I like nvidia, I think they're doing good work, but I don't think their current trajectory is some sort of well-moated flywheel the way some others think it is. Selling shovels during a gold rush can make you rich, it doesn't mean you'll still be selling shovels in 100 years.


> Selling shovels during a gold rush can make you rich, it doesn't mean you'll still be selling shovels in 100 years.

This is the best way to put it, it's exactly this.


They modest P/E ratio is a consequence of growing their earnings so much.


And also there is some recognition that its going to get really hard to grow them as much proportionately. AMD could increase its earnings a lot pretty quickly, but its hard for NVIDIA to grow like that for the same reasons it is hard for Apple to grow. You are already getting so many of the $ available to spend in that area.


And yet, when other companies have grown their earnings like mad, their price has outgrown it, driving their P/E up further, because the market expects higher future earnings. nvidia is reaping the rewards of the things built up to now, but isn't necessarily expected to continue to hockey stick.

Their P/E is approximately the same as the rest of the S&P 500 technology sector's average.


>Tell me you haven't looked at Nvidia's financials (especially the margins) without telling me.

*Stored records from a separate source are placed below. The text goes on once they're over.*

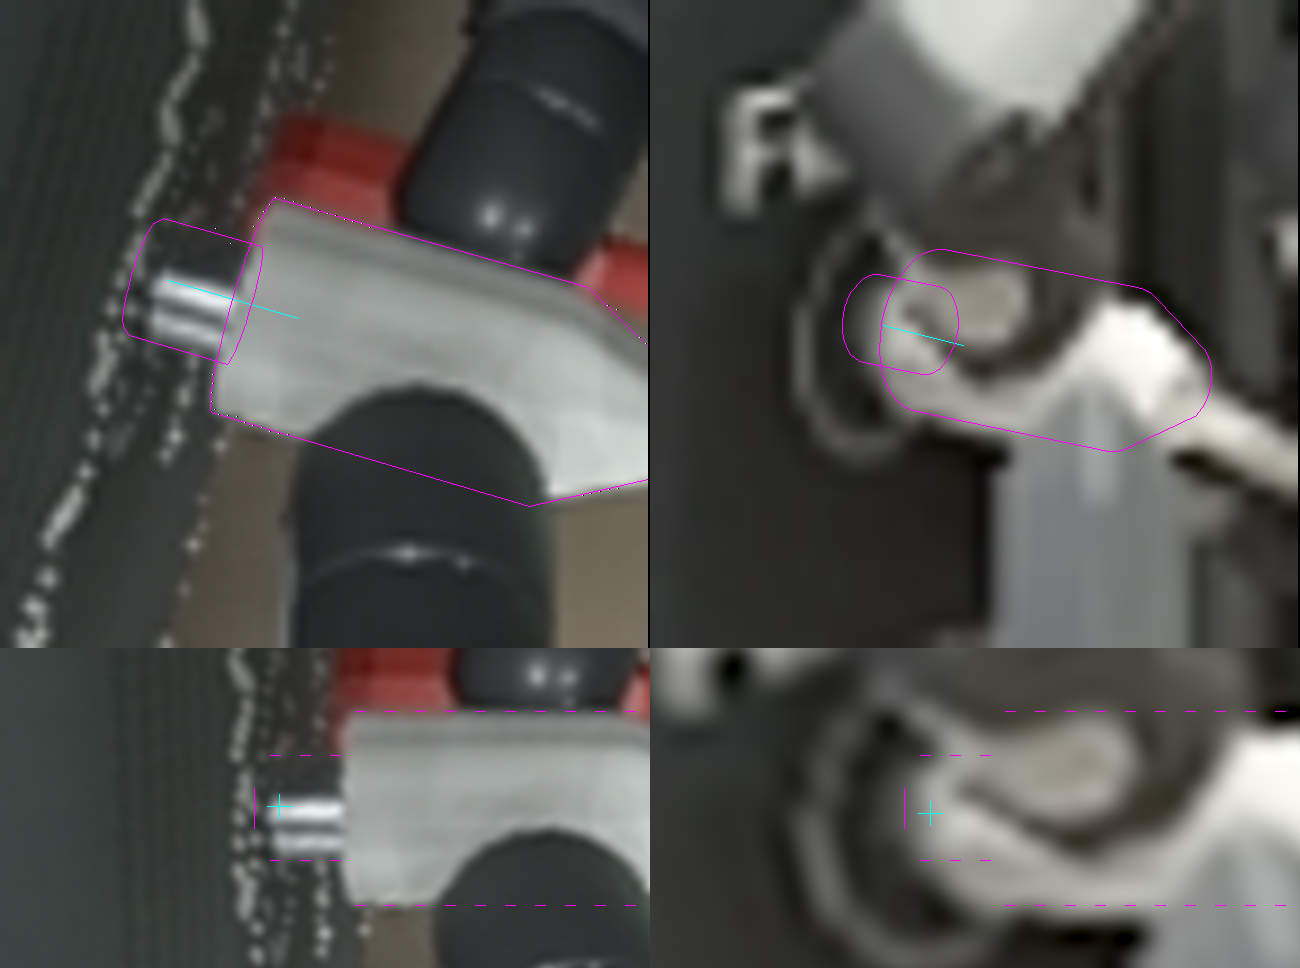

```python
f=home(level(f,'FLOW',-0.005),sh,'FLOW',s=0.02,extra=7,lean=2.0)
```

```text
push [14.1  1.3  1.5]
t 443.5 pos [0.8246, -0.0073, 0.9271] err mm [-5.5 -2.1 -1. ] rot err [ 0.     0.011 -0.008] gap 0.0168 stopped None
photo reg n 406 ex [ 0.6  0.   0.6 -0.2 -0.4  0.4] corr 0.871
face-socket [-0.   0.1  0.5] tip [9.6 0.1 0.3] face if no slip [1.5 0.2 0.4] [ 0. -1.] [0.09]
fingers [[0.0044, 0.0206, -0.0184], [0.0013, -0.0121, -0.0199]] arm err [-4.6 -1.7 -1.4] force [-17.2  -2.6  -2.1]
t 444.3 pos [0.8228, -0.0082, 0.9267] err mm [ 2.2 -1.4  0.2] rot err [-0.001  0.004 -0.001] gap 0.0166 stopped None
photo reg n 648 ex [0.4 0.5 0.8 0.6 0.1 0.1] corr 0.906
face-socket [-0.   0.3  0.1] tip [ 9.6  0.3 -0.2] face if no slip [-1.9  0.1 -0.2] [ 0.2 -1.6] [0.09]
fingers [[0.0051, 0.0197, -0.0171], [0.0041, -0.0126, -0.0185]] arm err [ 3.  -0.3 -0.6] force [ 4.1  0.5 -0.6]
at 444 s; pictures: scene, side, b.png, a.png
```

What happens to industries that have huge margins? They get compressed by competition. The biggest companies on the planet, literally, are figuring out how to not pay Nvidia those huge margins.


Yes, we can see how Big Tech and Apple's huge margins get compressed all the time, they never expand. They are going to zero soon it seems :(

You can't say that in general because it also depends on the moat.

Apple has 75% profitshare in the smartphone market not because they have the best smartphone but because they sell iOS. This is why Apple can charge much higher margins on iPhones then any other smartphone competitor. Competitors use Android and are basically exchangable so their HW is commodity more or less and margins are much lower.

The same will happen with Nvidia. Nvidia will offer complete data center solutions and many other SW/HW solutions for AI and accelerated computing and will charge high margins for that. HW sellers like AMD will sell only chips which will compete with commodity ASICs.